Authors: Matthew Perkins-McVey

Abstract:

The pharmacological arm of mental health treatment is in a state of crisis. The promises of the Prozac century have fallen short; the number of different therapeutically significant medications that successfully complete development shrinks with every passing year, and the demand for better treatments only grows. Answering these hardships is a renewed optimism concerning the efficacy of controlled psychedelic therapy, a renaissance that has seen the return of a familiar concept: intoxication as a model psychosis. First appearing in the mid-19th century and featuring in an array of 20th century efforts in psychedelic research, model psychosis has, once more, come to the foreground of psychedelic research. And yet, little has been made of where this peculiar, perhaps even intoxicatingly mad, the idea originates. This paper seeks to uncover the conceptual foundations underlying the early emergence of model psychosis.
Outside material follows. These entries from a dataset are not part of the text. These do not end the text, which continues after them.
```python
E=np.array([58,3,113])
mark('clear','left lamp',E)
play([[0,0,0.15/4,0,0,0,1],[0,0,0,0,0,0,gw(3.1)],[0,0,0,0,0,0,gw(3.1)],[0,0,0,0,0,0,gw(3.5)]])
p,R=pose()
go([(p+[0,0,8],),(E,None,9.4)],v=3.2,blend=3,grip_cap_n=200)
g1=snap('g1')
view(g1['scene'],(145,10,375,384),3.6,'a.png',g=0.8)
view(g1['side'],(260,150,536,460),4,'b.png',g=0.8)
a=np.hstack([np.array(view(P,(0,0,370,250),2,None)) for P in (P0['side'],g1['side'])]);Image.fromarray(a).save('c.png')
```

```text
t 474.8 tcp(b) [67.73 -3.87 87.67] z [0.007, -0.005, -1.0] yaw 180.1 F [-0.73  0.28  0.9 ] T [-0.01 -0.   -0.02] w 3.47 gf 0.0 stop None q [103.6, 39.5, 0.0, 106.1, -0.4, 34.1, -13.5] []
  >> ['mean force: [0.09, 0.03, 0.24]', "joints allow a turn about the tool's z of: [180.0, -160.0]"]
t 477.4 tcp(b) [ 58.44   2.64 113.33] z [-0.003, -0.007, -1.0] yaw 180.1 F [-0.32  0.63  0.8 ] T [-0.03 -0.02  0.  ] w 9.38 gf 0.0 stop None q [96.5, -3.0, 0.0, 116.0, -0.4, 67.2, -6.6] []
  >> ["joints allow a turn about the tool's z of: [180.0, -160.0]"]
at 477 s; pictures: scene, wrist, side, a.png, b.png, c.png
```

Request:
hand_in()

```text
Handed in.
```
This narrative will explore the conceptual foundations behind their independent development of the concept of model psychosis, considering their similarities and differences. In the course of this examination, it becomes apparent that the definition of endogenous psychosis, which formed in the mid-19th century, is the direct product of emerging understandings of exogenous psychosis, or model psychosis. Ultimately, the goal is not merely to understand how and why model psychosis became thinkable but to examine how seemingly secondary concept changes can engender new ways of being a psychiatric subject.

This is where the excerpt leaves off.